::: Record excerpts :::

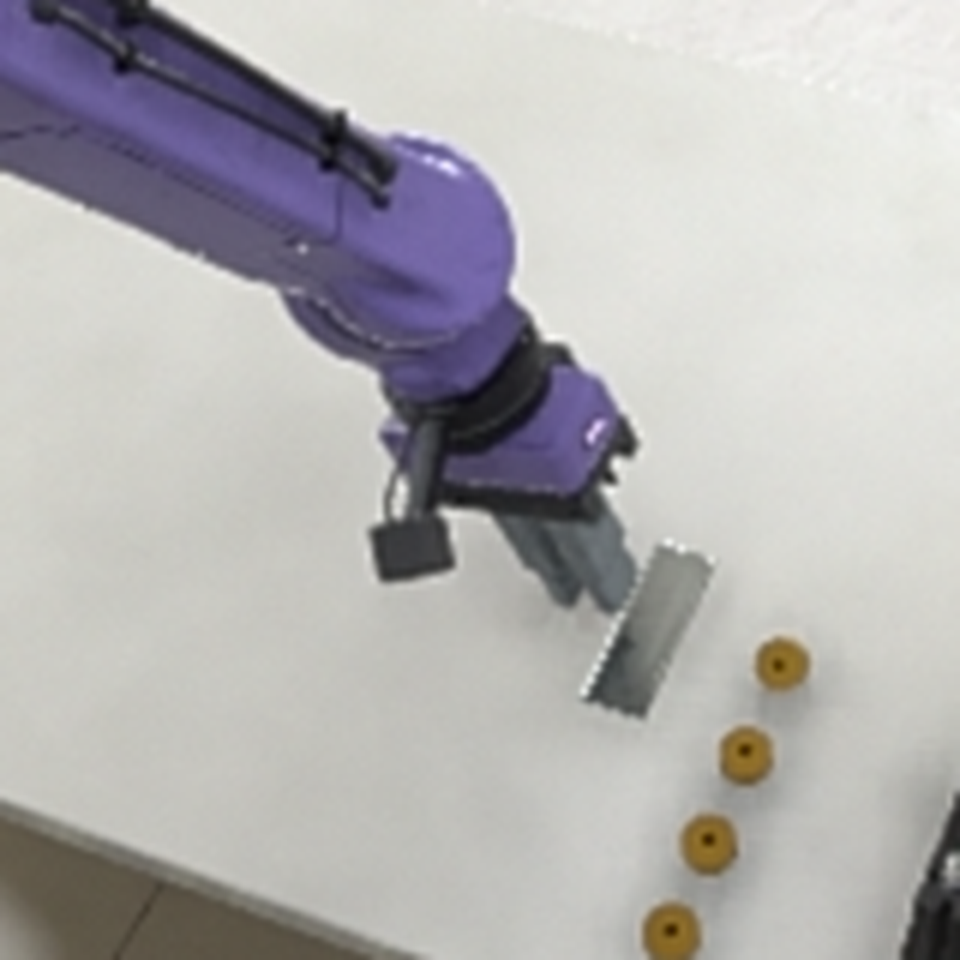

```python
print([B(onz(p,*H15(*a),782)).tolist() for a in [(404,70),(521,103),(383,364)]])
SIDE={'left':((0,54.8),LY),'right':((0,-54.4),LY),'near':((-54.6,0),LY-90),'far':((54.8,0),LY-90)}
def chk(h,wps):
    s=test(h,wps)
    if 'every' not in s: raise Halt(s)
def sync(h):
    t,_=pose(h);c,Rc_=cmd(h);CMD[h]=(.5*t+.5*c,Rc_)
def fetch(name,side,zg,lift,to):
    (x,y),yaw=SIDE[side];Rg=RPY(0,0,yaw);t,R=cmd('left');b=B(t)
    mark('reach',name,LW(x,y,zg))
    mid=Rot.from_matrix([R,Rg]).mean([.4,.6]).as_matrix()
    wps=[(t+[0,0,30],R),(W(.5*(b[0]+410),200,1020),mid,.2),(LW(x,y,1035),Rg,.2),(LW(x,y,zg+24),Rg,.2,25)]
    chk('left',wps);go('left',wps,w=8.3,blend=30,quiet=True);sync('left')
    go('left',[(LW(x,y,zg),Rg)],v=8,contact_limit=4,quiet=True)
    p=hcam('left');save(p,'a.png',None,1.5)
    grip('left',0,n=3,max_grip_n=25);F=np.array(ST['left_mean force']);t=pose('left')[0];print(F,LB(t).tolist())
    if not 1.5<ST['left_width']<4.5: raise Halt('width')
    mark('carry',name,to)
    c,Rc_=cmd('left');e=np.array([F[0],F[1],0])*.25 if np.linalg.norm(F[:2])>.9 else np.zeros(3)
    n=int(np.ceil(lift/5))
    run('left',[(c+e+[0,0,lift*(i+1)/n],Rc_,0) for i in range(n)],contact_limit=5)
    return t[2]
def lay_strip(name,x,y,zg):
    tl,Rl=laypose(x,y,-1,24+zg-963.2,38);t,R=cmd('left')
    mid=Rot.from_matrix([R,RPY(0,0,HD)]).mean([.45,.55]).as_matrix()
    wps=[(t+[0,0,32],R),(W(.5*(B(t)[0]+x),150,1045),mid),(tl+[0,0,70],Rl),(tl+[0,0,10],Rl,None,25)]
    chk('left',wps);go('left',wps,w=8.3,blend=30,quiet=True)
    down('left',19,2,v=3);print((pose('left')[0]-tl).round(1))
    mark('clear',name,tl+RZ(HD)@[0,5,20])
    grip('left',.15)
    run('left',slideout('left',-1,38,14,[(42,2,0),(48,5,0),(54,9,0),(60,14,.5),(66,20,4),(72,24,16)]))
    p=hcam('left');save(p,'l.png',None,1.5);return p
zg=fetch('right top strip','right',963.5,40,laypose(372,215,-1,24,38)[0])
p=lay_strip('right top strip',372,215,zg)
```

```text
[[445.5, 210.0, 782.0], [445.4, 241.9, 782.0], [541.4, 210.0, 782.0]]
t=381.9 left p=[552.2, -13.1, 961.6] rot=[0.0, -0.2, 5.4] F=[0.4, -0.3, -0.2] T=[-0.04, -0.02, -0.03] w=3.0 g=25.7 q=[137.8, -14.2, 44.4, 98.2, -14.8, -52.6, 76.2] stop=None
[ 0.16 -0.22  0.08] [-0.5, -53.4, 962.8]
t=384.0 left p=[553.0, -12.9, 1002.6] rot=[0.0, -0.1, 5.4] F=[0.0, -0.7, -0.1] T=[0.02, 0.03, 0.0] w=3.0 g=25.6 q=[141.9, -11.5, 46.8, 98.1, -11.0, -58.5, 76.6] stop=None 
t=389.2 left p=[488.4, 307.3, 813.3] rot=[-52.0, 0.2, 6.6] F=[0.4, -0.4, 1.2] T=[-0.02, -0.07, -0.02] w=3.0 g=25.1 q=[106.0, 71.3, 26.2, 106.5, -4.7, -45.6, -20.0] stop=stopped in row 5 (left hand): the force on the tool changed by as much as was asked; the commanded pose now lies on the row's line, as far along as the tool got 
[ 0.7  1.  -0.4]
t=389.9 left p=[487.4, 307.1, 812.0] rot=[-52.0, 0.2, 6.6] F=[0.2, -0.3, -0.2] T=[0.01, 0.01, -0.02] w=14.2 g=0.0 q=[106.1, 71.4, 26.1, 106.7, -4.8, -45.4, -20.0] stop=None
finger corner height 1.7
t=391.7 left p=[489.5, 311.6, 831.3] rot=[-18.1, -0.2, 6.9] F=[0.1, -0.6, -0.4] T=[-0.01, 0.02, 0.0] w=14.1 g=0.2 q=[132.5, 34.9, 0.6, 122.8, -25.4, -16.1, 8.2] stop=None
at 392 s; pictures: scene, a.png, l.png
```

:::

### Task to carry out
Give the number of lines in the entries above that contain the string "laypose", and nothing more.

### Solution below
2